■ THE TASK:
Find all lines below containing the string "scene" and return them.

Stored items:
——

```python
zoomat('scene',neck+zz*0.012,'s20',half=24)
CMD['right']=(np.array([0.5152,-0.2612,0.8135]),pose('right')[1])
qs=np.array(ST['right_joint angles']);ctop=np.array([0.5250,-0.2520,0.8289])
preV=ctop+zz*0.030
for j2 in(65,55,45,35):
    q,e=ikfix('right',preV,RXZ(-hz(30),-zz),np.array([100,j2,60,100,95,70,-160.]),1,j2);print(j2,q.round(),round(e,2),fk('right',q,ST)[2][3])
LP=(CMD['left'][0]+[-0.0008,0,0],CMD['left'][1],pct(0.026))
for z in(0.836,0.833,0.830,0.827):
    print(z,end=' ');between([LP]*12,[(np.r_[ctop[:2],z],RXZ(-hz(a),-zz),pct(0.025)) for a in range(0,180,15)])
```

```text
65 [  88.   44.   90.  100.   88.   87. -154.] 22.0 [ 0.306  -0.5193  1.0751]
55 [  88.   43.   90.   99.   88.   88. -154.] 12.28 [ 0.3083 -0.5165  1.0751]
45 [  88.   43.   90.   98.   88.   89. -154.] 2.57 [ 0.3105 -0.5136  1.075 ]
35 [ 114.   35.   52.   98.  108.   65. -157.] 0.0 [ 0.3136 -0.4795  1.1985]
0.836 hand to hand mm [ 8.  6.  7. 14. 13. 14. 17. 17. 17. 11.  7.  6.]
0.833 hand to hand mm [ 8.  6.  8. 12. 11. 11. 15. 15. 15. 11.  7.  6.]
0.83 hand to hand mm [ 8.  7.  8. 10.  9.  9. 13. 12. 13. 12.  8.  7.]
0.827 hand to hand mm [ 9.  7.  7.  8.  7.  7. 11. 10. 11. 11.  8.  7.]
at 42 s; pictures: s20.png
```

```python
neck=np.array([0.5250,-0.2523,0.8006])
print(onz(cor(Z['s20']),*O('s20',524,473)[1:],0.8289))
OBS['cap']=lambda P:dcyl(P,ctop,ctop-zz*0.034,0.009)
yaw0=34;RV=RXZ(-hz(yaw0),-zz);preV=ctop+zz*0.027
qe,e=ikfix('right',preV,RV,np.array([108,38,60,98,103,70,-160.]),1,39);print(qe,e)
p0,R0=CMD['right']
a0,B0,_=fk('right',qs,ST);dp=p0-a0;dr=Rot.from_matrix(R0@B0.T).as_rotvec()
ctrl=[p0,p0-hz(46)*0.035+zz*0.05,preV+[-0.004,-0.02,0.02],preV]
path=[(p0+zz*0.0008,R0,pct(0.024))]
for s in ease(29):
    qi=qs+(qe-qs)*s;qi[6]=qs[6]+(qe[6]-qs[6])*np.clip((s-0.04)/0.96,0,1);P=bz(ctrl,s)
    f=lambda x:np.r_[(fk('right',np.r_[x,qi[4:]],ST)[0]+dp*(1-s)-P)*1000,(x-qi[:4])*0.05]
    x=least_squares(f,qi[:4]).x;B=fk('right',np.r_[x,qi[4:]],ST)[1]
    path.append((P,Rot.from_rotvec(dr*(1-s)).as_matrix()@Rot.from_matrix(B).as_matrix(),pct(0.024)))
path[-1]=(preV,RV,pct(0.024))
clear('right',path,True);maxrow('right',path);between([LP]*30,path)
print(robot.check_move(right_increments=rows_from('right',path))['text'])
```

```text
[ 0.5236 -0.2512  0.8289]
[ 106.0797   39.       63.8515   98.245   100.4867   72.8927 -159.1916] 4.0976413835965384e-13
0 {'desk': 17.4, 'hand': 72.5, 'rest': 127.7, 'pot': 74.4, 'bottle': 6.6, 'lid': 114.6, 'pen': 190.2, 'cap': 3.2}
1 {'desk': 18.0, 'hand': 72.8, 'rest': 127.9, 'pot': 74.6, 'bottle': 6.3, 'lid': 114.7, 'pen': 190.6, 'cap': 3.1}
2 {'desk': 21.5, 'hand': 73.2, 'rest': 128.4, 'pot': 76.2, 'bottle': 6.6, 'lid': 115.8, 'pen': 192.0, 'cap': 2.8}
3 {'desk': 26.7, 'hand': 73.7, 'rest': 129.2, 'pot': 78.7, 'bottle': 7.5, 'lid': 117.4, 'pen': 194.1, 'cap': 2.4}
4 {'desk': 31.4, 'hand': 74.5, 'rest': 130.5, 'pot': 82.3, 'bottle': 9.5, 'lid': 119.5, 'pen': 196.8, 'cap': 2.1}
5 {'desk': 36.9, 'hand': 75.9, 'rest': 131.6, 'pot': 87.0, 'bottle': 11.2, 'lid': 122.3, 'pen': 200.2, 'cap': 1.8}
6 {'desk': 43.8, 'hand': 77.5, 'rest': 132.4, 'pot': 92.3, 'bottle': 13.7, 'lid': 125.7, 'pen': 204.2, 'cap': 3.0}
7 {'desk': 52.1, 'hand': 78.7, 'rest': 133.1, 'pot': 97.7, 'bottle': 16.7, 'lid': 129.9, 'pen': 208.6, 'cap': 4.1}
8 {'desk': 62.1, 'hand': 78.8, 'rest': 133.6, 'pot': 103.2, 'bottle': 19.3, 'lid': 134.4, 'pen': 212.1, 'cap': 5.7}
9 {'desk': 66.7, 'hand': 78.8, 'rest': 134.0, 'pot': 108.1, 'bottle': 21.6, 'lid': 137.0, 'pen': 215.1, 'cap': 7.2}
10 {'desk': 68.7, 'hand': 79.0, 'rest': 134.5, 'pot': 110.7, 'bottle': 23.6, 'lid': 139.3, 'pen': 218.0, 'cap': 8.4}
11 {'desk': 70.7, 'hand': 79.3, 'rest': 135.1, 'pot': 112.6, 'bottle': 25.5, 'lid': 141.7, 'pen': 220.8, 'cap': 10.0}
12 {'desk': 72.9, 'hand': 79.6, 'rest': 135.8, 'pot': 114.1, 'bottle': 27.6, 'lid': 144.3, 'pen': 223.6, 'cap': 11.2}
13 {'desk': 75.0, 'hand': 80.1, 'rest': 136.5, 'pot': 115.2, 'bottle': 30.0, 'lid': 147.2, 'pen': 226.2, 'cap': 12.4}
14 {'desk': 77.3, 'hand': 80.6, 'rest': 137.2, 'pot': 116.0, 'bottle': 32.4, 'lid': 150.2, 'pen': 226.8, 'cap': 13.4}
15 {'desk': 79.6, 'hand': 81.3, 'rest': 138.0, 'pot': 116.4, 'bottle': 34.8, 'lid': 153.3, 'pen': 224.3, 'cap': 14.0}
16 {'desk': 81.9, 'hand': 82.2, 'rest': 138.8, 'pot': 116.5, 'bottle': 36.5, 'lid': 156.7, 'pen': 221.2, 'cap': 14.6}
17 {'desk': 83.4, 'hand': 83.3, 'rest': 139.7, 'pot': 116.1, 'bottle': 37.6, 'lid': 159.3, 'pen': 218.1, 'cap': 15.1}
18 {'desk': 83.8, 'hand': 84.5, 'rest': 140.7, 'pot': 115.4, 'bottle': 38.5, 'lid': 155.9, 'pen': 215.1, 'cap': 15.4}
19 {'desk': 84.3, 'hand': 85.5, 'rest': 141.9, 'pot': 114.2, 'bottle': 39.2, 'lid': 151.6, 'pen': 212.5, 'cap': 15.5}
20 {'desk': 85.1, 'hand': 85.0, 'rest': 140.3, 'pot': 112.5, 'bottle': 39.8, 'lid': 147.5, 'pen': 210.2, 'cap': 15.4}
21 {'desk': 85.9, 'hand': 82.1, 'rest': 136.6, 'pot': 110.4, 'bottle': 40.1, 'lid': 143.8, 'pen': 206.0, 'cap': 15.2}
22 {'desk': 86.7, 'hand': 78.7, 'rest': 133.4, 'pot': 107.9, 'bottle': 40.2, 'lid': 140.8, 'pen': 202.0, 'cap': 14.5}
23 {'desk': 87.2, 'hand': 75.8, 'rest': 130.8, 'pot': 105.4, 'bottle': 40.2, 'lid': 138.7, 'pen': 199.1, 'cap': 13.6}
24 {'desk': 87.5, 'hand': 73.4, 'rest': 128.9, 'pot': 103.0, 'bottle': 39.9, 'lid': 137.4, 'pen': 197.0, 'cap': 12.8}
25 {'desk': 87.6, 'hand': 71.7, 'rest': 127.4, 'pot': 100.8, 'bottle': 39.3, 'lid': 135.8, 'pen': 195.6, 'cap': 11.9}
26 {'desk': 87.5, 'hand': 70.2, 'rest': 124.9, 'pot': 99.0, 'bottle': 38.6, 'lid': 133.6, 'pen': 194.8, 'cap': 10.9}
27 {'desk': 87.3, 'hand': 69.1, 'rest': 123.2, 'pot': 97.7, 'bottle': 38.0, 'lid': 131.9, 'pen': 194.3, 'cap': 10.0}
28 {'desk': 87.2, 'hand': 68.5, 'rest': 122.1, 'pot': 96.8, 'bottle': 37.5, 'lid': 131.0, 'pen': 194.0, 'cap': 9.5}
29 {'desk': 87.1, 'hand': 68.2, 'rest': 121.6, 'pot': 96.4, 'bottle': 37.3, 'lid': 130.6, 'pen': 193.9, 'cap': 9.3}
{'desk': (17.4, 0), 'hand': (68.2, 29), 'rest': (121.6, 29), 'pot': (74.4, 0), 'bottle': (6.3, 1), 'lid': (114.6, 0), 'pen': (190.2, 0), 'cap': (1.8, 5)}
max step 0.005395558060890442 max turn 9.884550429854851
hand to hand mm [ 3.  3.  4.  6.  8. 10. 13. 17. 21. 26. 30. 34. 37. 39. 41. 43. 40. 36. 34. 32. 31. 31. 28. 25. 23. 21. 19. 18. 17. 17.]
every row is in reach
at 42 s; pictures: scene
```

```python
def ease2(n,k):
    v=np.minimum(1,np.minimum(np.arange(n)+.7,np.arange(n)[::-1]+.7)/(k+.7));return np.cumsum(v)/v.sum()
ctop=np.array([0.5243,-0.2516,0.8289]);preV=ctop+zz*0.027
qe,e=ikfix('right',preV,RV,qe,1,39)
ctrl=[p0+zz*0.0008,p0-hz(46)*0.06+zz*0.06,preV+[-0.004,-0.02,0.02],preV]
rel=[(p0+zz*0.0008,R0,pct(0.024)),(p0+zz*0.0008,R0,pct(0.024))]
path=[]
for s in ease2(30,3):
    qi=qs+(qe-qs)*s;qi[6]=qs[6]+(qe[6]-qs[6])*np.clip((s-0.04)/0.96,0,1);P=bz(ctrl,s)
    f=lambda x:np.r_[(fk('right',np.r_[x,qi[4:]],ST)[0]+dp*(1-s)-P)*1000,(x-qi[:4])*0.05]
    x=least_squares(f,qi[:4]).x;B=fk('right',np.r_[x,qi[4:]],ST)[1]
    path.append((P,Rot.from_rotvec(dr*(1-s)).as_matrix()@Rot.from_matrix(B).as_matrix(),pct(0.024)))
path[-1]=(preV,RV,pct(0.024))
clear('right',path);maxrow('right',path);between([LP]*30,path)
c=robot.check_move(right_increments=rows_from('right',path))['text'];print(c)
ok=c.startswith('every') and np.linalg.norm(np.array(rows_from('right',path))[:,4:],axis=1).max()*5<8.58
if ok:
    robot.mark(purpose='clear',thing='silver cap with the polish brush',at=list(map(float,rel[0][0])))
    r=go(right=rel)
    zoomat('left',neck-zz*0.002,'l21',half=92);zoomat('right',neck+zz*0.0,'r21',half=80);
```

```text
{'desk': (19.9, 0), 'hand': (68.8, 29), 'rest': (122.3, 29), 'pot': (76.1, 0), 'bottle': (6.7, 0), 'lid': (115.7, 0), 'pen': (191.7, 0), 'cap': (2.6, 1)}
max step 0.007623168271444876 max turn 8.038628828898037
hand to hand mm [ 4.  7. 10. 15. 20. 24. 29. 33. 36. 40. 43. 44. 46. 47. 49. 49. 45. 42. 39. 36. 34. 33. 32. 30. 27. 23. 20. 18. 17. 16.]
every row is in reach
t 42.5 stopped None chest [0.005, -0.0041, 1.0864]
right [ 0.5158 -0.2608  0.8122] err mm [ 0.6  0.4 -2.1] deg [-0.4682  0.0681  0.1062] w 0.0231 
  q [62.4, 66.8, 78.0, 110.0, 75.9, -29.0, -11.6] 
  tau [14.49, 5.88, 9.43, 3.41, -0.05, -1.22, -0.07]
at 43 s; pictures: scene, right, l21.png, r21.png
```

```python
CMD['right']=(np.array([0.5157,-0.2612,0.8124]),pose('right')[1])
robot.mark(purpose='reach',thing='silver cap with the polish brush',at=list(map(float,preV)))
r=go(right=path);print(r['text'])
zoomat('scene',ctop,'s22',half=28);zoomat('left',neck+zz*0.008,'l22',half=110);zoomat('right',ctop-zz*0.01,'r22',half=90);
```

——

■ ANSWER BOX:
zoomat('scene',neck+zz*0.012,'s20',half=24)
at 42 s; pictures: scene
at 43 s; pictures: scene, right, l21.png, r21.png
zoomat('scene',ctop,'s22',half=28);zoomat('left',neck+zz*0.008,'l22',half=110);zoomat('right',ctop-zz*0.01,'r22',half=90);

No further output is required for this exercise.